Scientists at the University of Pennsylvania’s Perelman School of Medicine report that engineered CARTmeso cells, which are designed to direct antitumor immune responses toward tumors that carry mesothelin, showed antitumor activity in two patients with advanced cancers that had not responded to prior treatments. They published their study (“Mesothelin-Specific Chimeric Antigen Receptor mRNA-Engineered T Cells Induce Antitumor Activity in Solid Malignancies”) in Cancer Immunology Research.
Chimeric antigen receptor T cells (CAR T cells) are a form of personalized cell therapy that uses T cells from patients.

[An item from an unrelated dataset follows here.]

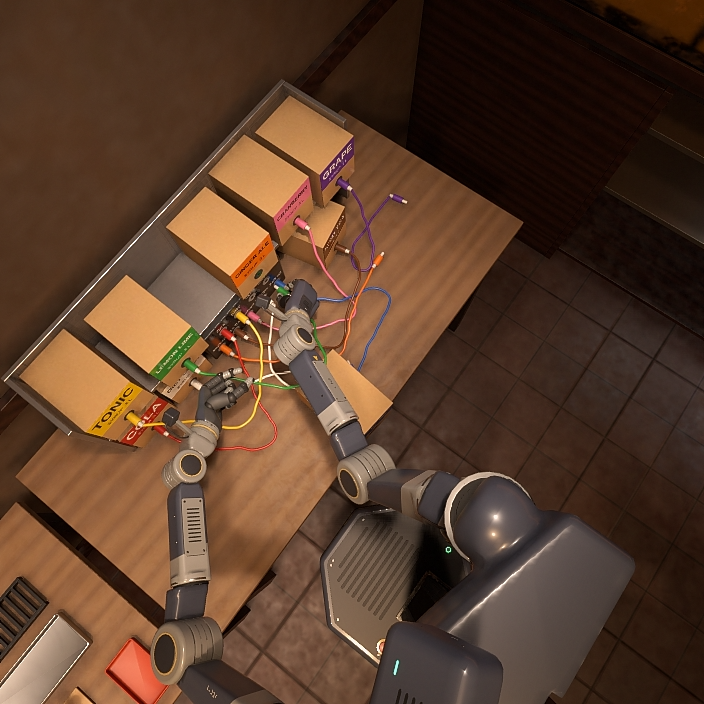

After T cells are harvested, they are engineered to bear a molecule that allows them to attach to a specific protein carried by the patient’s cancer cells and to be triggered to kill the cancer cells when they do so. CAR T cells have shown early promising results for patients with some types of leukemia and lymphoma. However, they have not been successful for solid cancers, one of the major issues being toxicity. Because normal cells express the CAR T cell target protein, albeit at lower levels than cancer cells, the engineered T cells recognize and attack the normal cells as well the cancer cells, causing off-target toxicity.
Up to now, scientists have been modifying T cells by using a number of techniques, including using viruses, according to Carl H. June, M.D., a professor of pathology and laboratory medicine in the Perelman School of Medicine at the University of Pennsylvania and director of translational research in the university’s Abramson Cancer Center.
“We present two case reports from ongoing trials indicating that adoptive transfer of mRNA CAR T cells that target mesothelin is feasible and safe without overt evidence of off-tumor on-target toxicity against normal tissues,” wrote the investigators. “CARTmeso cells persisted transiently within the peripheral blood after intravenous administration and migrated to primary and metastatic tumor sites. Clinical and laboratory evidence of antitumor activity was shown in both patients, and the CARTmeso cells elicited an antitumor immune response revealed by the development of novel antiself antibodies.”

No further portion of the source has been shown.